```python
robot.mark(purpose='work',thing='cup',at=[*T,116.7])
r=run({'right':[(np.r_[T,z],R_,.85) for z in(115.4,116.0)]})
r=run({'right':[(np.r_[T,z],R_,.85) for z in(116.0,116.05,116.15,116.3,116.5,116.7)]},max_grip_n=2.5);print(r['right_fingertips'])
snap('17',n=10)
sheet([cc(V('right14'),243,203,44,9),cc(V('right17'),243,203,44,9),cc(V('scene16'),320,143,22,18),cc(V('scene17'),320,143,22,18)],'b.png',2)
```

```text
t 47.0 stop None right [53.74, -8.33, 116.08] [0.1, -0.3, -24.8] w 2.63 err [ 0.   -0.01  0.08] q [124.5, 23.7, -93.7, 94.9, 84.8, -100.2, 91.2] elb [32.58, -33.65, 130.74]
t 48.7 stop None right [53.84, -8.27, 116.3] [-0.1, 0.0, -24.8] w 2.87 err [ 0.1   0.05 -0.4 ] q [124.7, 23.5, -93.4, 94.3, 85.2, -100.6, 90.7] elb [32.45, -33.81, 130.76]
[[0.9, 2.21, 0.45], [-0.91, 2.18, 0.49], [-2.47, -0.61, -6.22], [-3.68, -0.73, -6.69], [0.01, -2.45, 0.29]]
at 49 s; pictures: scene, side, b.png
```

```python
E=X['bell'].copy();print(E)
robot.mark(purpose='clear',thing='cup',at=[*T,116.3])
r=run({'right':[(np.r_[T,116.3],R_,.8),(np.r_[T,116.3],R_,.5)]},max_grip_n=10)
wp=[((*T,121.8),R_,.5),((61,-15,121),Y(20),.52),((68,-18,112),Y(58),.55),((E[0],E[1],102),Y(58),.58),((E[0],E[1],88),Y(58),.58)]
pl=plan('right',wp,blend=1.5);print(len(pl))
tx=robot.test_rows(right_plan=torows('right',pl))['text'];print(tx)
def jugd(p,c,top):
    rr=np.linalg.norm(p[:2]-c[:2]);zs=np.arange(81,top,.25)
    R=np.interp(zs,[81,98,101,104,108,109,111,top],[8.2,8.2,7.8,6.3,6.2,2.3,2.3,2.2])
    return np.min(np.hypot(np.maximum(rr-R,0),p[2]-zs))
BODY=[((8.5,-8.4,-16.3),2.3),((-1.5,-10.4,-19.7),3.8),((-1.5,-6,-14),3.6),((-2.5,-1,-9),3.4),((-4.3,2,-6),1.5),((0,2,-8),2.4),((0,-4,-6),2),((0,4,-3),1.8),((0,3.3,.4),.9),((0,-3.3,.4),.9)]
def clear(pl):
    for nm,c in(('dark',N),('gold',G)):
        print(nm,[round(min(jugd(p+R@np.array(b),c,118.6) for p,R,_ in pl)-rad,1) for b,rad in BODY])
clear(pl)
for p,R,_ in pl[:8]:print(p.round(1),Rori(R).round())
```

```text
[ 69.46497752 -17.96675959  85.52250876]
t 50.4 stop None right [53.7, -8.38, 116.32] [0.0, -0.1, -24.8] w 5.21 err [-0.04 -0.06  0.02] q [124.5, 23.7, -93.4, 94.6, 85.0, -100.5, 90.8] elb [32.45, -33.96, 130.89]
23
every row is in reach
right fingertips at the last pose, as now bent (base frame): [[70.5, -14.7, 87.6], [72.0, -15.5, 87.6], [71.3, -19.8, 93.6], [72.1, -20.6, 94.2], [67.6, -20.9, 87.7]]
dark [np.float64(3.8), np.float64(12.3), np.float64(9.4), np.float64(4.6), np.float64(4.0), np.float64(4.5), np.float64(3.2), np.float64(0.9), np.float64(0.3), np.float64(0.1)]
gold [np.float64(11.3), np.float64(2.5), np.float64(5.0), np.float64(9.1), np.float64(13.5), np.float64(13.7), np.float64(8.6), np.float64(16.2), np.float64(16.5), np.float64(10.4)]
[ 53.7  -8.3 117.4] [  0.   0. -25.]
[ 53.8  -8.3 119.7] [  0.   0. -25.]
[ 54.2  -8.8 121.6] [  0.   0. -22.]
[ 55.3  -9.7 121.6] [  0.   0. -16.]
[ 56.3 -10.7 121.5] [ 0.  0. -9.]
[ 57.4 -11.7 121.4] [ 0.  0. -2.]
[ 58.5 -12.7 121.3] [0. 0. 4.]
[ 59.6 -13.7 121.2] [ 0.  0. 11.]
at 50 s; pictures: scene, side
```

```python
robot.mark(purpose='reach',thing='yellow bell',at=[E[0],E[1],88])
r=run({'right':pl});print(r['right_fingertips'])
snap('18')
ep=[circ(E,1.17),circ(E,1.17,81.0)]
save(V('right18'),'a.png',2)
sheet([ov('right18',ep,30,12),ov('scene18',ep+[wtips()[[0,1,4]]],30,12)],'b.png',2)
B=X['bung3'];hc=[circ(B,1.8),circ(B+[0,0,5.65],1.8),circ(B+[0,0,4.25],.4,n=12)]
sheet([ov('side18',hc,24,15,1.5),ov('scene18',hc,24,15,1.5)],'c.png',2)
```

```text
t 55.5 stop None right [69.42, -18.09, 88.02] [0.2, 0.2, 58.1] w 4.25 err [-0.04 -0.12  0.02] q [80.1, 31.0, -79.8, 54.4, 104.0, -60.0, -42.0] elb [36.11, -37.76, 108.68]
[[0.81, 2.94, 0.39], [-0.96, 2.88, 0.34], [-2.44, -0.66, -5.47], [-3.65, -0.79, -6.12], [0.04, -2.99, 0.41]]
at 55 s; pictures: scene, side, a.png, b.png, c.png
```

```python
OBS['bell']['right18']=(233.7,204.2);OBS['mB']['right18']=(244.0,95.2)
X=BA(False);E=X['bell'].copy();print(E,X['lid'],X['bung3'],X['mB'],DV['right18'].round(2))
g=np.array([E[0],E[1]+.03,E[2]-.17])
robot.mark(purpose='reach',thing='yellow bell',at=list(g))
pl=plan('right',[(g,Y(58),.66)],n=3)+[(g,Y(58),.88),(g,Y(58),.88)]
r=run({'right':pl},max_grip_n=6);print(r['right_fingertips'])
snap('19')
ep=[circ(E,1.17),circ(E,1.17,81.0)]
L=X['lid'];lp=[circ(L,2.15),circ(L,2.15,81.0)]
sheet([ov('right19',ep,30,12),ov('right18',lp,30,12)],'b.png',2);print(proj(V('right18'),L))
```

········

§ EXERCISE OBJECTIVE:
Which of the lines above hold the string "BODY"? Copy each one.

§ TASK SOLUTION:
BODY=[((8.5,-8.4,-16.3),2.3),((-1.5,-10.4,-19.7),3.8),((-1.5,-6,-14),3.6),((-2.5,-1,-9),3.4),((-4.3,2,-6),1.5),((0,2,-8),2.4),((0,-4,-6),2),((0,4,-3),1.8),((0,3.3,.4),.9),((0,-3.3,.4),.9)]
        print(nm,[round(min(jugd(p+R@np.array(b),c,118.6) for p,R,_ in pl)-rad,1) for b,rad in BODY])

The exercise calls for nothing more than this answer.